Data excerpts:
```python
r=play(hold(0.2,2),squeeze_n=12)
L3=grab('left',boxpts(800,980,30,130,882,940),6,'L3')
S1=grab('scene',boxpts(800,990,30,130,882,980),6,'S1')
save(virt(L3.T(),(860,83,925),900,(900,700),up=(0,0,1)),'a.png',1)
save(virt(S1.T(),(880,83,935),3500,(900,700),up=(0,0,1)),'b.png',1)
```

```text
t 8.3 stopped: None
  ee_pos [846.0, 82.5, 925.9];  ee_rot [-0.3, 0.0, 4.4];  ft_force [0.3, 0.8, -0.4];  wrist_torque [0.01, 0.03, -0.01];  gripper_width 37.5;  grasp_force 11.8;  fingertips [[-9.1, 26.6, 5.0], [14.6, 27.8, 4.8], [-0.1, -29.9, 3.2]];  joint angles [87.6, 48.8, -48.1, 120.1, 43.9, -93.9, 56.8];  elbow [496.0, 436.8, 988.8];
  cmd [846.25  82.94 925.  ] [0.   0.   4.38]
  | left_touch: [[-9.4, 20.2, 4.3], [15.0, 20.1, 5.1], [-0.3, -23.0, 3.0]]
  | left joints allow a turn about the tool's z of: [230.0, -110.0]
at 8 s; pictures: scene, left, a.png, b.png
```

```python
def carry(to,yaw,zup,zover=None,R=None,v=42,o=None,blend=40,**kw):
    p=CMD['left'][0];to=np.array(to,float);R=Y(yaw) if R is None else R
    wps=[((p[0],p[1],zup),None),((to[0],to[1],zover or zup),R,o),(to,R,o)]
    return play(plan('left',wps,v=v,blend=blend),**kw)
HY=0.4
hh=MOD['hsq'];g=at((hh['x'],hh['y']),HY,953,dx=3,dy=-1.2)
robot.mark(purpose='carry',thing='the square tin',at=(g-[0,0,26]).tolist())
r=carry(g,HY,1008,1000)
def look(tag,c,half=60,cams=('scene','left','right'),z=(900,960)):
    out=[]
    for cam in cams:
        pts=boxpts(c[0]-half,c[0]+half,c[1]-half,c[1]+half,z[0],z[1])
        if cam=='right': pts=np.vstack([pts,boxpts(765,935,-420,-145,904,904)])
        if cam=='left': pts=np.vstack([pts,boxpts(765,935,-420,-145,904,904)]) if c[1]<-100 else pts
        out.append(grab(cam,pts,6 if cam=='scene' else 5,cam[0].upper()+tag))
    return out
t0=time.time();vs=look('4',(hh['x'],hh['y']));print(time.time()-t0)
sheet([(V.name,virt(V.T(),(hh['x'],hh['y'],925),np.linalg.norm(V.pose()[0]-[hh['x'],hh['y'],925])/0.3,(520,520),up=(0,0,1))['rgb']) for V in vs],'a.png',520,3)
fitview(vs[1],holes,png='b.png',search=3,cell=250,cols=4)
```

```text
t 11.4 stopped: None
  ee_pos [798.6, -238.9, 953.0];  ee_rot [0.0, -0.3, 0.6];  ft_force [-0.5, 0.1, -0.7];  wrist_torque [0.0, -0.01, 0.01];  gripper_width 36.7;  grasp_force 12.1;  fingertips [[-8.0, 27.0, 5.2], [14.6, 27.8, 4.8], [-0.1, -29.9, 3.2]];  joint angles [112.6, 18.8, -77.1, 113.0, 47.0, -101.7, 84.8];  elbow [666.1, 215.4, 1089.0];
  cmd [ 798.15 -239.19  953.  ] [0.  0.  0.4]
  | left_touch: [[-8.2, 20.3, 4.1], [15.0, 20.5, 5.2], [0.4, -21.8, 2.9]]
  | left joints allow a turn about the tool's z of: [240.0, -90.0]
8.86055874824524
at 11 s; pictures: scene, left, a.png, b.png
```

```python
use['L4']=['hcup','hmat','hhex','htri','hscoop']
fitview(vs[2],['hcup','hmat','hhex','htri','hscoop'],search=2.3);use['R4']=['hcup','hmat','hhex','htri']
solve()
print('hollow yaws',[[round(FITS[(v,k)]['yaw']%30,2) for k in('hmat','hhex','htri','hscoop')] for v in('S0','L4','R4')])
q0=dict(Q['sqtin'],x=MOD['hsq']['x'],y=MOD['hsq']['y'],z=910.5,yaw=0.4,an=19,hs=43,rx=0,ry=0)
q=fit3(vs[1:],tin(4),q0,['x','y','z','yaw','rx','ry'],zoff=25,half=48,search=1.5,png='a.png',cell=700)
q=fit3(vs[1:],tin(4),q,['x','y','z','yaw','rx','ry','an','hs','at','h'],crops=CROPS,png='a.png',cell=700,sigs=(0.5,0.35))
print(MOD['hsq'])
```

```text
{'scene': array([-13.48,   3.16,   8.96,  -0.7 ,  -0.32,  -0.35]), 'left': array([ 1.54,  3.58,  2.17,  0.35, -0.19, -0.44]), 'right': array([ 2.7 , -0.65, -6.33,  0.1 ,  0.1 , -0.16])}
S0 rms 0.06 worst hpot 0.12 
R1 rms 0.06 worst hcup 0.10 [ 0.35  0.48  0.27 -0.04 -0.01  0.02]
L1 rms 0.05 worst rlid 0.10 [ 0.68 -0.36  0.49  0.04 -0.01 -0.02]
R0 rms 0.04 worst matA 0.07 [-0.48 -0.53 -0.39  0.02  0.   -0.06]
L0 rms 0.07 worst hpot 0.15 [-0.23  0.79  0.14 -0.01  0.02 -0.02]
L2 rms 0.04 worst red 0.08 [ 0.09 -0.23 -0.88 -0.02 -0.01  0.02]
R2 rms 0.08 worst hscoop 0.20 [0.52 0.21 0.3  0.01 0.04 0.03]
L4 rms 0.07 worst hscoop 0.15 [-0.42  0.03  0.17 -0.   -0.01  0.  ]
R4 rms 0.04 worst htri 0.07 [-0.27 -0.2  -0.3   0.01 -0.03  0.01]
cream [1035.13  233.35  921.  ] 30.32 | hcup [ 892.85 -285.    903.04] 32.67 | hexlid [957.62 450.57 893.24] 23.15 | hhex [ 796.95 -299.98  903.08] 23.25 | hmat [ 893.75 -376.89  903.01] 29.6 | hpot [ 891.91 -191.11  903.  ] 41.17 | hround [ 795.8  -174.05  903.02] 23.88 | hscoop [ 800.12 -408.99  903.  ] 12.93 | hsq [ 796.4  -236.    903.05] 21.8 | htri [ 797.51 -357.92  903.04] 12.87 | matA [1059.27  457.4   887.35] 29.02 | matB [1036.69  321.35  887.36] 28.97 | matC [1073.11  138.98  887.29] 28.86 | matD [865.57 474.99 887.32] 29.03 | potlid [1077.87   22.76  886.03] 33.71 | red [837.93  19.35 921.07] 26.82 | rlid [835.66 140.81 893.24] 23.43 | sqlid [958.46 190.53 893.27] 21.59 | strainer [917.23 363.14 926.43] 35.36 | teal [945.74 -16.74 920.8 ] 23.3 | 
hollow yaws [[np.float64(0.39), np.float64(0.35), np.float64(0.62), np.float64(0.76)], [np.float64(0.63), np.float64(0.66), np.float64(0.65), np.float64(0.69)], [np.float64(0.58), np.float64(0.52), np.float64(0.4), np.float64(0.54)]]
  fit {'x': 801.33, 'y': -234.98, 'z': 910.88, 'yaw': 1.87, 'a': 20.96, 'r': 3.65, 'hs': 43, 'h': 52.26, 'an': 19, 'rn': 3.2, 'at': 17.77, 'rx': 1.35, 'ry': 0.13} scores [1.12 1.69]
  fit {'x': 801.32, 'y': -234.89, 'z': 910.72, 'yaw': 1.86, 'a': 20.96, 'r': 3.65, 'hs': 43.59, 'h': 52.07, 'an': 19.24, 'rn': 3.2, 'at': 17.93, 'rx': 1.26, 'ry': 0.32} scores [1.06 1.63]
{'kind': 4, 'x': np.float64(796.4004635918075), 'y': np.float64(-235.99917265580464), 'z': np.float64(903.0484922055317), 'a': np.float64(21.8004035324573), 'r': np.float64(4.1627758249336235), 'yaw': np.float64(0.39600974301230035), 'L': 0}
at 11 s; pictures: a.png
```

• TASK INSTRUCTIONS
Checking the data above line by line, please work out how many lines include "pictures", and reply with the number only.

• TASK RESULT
3